I name the three countries in the title because these are three countries which, within the last five years, have played host to political crises in which the largest opposition party’s supporters are willing to take their post-election grievances – often right after an election – and air them out onto the street in a manner that would force the incumbent government to reckon with the demands of the opposition.

Or at least, that’s what happened in Togo (2005, when the son of Gnassingbe Eyadema bypassed the President of the Senate in presidential succession following his father’s death, leading to anti-government violence and African Union sanctions, resulting in a general election) and Kenya (2007-2008, when the entire country exploded in random ethnopolitical violence after the incumbent was announced the winner of the election a few days before New Year’s Eve, leading to negotiations mediated and/or supported by the UN and AU and resulting in a currently-negotiating formation of a prime minister’s office for the first time in over 40 years).

So now in Zimbabwe, you have an obstinate incumbent who thinks he’s won, a persistent challenger who’s declared victory, an electoral commission that won’t release the results, a bunch of “war veterans” who’re raiding farms and knocking heads, several protesters who’re fed up with the incumbent, and everyone of these groups have drawn in their choice piece of air until they can hear anything from the High Court.

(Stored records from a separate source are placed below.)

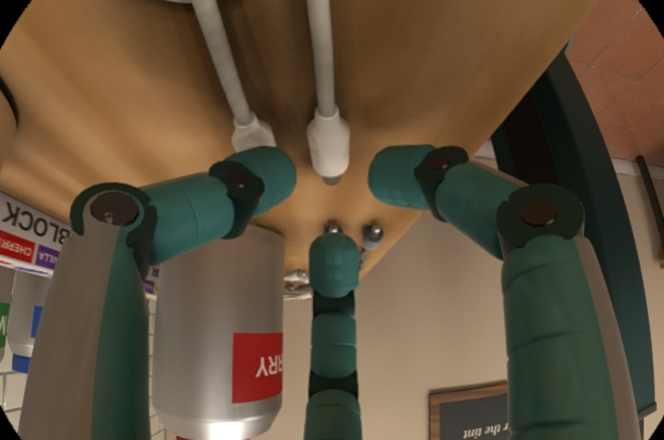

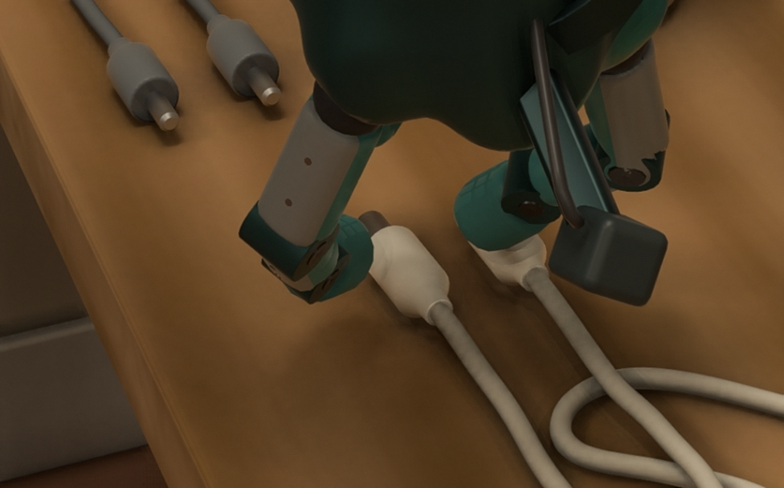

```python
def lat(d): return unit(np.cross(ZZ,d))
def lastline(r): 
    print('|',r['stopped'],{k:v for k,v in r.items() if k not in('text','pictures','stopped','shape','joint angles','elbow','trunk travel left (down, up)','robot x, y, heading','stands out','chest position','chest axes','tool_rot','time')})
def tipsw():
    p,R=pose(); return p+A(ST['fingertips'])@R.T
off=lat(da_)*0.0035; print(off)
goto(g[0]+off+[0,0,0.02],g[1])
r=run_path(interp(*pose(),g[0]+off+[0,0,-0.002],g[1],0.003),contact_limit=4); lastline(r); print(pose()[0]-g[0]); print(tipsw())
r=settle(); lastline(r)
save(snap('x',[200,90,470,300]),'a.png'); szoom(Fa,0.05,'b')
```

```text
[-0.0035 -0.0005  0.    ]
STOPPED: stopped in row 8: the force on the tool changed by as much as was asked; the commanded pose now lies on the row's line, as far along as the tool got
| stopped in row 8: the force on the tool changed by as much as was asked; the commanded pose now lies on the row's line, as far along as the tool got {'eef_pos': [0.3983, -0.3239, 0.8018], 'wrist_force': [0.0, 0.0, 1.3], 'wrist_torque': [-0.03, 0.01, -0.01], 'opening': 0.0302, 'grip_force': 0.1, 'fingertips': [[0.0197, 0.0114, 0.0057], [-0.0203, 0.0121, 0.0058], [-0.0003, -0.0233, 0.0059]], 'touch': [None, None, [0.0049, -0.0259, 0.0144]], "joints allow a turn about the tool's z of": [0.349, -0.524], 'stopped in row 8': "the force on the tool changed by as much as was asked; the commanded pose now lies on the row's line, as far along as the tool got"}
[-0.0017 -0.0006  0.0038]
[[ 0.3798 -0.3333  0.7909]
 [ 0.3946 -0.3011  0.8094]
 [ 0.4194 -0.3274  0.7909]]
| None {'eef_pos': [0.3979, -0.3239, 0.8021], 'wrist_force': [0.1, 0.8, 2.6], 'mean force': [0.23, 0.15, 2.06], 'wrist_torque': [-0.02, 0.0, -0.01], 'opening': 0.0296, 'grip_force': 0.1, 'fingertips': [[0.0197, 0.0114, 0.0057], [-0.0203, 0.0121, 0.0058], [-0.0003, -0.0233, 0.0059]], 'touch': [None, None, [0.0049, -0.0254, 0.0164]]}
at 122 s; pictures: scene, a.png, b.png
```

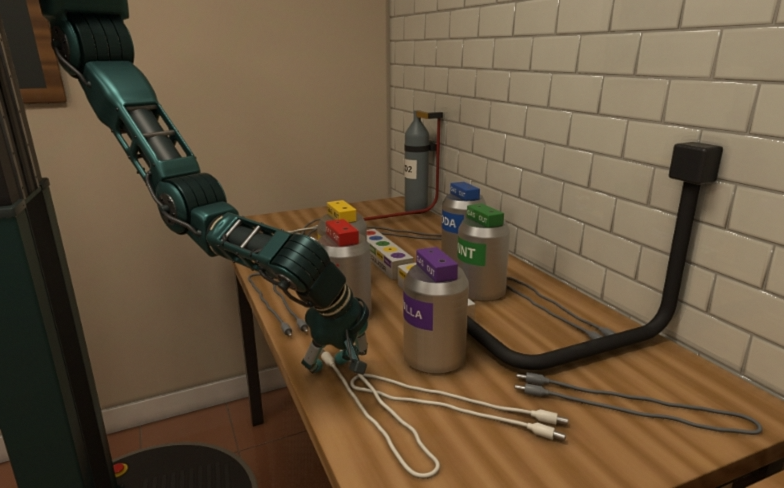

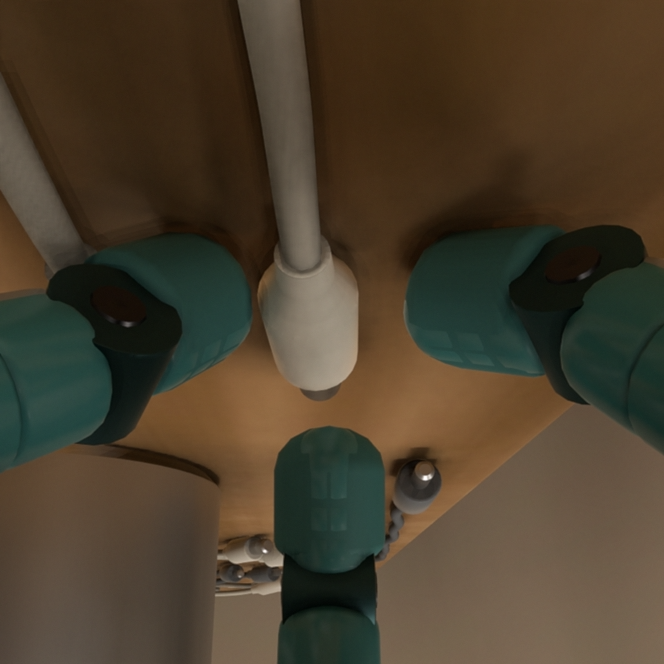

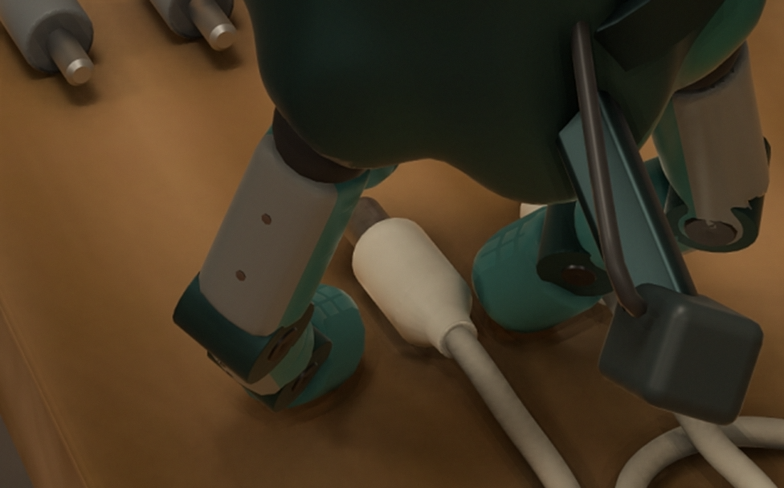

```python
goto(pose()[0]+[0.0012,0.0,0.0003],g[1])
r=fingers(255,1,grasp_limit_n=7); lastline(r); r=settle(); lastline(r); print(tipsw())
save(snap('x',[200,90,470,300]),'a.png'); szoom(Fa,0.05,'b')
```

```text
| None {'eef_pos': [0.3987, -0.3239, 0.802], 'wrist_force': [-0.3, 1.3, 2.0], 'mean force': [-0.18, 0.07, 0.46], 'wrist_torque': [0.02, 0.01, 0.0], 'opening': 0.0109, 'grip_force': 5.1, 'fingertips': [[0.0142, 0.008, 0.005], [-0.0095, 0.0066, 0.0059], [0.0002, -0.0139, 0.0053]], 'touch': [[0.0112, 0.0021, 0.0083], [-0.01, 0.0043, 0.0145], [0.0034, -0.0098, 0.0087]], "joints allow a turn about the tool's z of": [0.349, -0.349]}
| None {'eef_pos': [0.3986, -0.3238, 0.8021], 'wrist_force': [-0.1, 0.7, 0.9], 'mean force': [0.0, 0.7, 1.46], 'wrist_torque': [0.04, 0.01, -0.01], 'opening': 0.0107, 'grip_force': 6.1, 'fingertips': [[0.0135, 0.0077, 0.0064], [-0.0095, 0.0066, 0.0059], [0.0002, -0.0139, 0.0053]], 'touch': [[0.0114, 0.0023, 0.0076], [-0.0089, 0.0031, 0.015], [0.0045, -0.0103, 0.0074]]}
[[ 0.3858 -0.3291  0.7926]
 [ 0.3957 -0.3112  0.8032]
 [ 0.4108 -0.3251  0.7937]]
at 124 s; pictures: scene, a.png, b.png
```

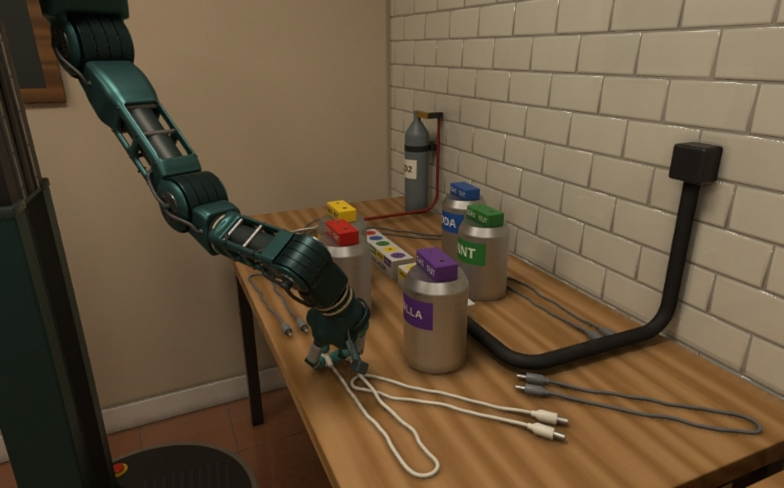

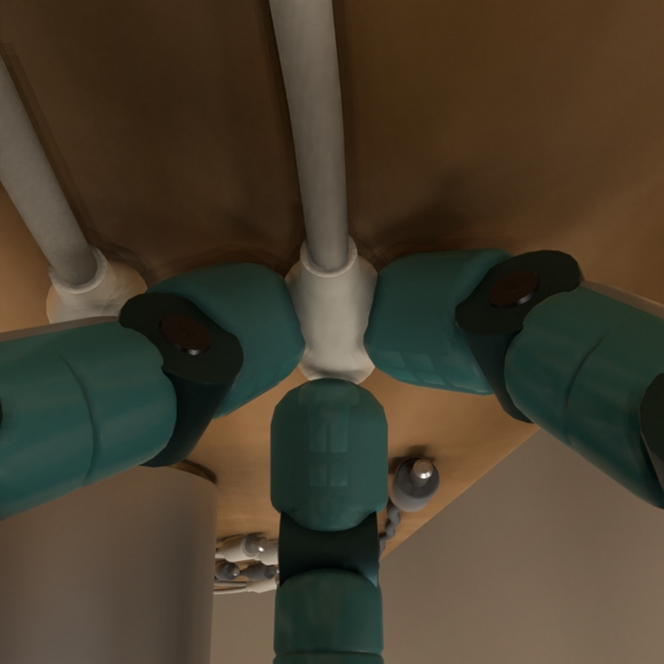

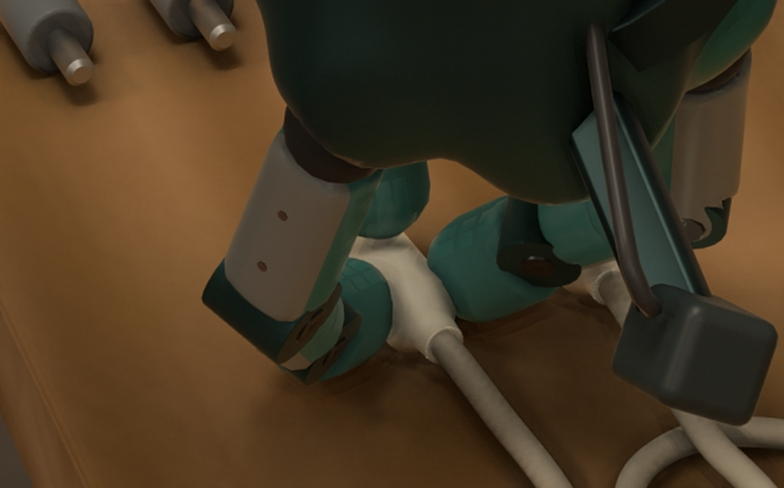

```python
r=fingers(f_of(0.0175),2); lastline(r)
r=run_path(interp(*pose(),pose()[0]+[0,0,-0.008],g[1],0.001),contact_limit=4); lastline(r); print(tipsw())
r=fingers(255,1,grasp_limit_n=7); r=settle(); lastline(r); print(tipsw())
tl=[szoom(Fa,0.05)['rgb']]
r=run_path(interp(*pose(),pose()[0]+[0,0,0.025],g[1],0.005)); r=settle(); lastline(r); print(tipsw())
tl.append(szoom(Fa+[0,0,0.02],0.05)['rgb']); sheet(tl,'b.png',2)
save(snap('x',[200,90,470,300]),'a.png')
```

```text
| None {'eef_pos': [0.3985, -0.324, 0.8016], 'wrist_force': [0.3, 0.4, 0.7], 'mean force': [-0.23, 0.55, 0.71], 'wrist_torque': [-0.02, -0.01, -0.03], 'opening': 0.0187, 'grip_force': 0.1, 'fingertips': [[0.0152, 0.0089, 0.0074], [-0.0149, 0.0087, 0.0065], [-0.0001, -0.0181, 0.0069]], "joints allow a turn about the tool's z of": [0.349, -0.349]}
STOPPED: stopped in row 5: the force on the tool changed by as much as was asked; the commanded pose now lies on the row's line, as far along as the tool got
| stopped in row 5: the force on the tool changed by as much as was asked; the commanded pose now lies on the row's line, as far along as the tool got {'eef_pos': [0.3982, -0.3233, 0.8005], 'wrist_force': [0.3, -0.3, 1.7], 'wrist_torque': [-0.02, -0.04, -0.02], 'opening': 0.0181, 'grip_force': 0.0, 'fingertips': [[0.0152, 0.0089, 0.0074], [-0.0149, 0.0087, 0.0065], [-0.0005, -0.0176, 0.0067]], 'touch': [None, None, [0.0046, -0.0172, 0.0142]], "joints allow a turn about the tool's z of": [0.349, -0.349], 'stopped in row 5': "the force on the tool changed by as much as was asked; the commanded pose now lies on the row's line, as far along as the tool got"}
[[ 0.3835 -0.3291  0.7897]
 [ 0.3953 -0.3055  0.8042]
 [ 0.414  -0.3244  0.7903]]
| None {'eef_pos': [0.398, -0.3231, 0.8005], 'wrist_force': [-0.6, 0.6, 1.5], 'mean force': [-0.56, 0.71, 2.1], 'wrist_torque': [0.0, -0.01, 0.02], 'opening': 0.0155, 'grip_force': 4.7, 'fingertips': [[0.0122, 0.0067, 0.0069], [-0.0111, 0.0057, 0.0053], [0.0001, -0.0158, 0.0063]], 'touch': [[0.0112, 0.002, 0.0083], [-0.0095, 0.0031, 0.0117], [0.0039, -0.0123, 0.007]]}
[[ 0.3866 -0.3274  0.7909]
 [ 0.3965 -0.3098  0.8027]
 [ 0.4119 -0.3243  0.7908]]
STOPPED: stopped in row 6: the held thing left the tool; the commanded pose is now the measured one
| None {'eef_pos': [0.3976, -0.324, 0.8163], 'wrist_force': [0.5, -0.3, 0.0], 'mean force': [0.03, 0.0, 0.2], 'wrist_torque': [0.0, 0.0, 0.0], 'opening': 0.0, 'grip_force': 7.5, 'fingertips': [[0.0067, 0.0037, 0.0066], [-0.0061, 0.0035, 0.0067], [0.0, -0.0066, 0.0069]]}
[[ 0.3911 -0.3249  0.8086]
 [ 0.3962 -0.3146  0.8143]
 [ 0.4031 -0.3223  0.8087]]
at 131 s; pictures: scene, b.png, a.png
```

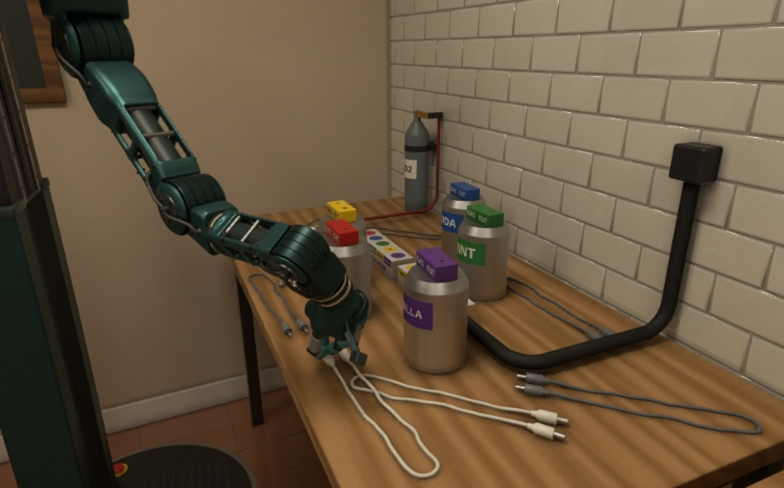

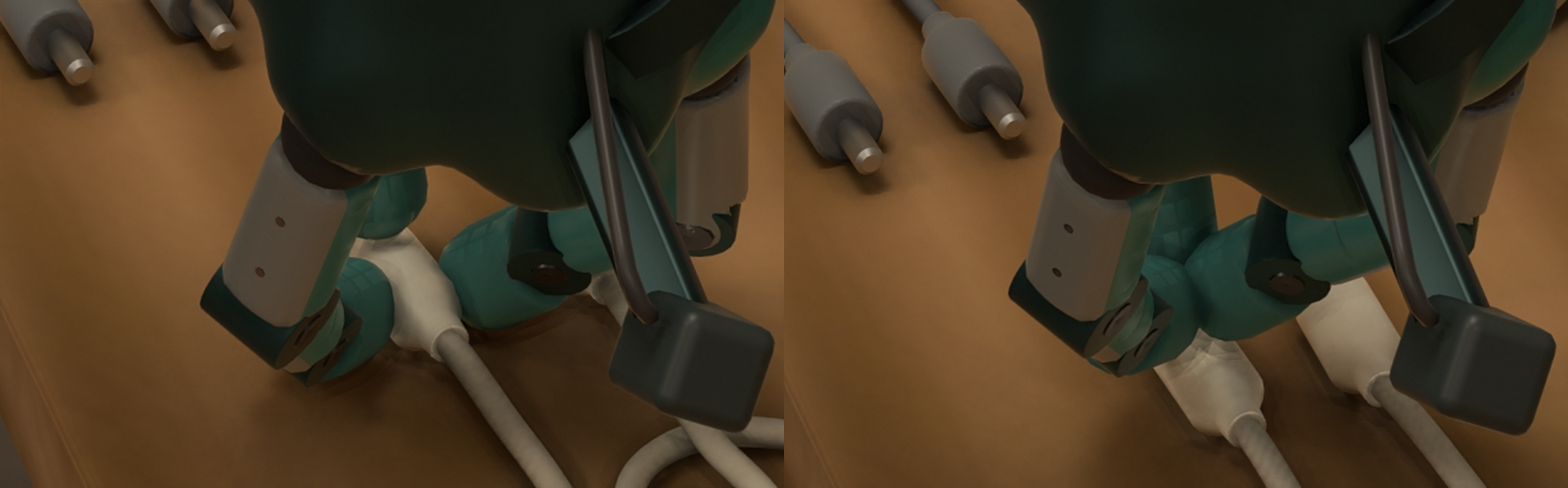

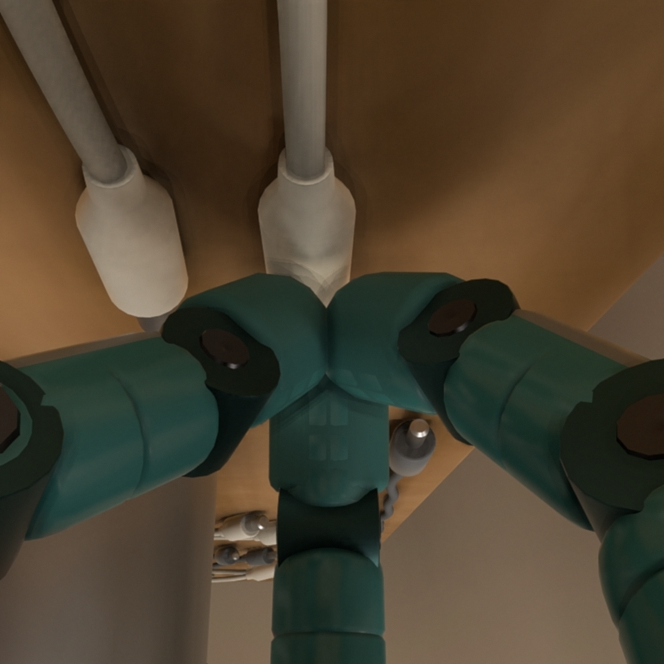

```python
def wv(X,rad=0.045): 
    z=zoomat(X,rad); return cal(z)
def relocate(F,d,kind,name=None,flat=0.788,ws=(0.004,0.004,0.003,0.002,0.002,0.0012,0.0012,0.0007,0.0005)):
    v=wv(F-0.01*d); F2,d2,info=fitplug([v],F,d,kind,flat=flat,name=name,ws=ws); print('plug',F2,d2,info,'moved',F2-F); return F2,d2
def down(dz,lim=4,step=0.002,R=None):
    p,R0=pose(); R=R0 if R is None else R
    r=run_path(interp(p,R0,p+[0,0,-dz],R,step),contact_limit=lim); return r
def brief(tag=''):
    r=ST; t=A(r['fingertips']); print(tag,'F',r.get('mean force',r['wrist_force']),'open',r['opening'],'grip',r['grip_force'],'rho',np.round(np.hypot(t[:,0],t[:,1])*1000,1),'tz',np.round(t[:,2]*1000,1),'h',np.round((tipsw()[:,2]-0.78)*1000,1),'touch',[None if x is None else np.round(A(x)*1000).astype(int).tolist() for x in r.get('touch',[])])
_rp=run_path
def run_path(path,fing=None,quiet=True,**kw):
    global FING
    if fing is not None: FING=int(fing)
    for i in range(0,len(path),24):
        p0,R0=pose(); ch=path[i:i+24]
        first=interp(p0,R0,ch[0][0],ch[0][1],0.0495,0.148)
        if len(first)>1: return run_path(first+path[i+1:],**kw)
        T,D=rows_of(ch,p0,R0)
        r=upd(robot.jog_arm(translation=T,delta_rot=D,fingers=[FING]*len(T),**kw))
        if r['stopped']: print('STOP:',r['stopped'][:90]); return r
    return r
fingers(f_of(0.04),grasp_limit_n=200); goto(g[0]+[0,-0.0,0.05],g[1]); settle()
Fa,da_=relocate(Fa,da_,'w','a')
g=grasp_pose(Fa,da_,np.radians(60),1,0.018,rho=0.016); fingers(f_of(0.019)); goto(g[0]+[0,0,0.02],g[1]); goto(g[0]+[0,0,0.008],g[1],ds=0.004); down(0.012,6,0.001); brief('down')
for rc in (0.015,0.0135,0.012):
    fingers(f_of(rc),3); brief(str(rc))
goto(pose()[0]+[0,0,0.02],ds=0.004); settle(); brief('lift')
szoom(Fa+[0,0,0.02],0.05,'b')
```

Oh, and that diaspora that’s spread to quite a wide geographic range.

Either way that the High Court will lean, it is likely that there will be violence and bloodshed in reaction.

The main question to ask now is this: are South Africa and Botswana ready to welcome a flood of refugees from a familiar face?

And if this is to be the result, is it a sign that sub-Saharan Africa has entered into a new era in its political history, where the military has less of a role to play than it once did in similar crises during the 20th century?

Empire and the separation of powers

Does separation of political powers curtail us from the imperialisms of the past states? Or is a further separation of powers necessary?

Reading the Wikipedia article on separation of powers, I take notice of the other branches of government that have been added to the systems of government in a few countries:

  • In both Costa Rica and Venezuela, the electoral and auditory branches
  • in Germany, the constitutional court and presidential electoral college
  • in Taiwan, the control (auditory) and civil examination branches

The goal of the separation of powers is to keep the direction of government policy from falling in the hands of a single individual (dictatorship or totalitarianism) or group (oligarchy).

But that separation of powers did not prevent the Roman Republic (separated between the senate, the executive and the Roman assemblies) from turning into the Roman Empire, nor did it prevent the early United States from moving ever-so-westward to California, stomping other, “lesser peoples” into either the ground or the reservations along the way, resulting in a U.S. empire that stretched “from sea to shining sea” (and then some more land on the other side of that other sea as well).

Yet, let’s face it. Both the Roman Republic and the United States were/are excessively dependent upon their militaries as defense mechanisms, even though the United States, since the end of WW2, uses its own military (and its accompanying goods) more as a “big switch” to shake at errant nations.

So what does it take for us to extricate the government from the use of armed force as a means of accomplishing foreign policy aspirations?

Should the separation of powers be further spread out among a greater number of branches, which can then be made much more accountable/responsive to the citizenry by periodic ballot?

Will such a further delegation of powers place a plug into the need for a military that mostly resides outside the government’s grasp?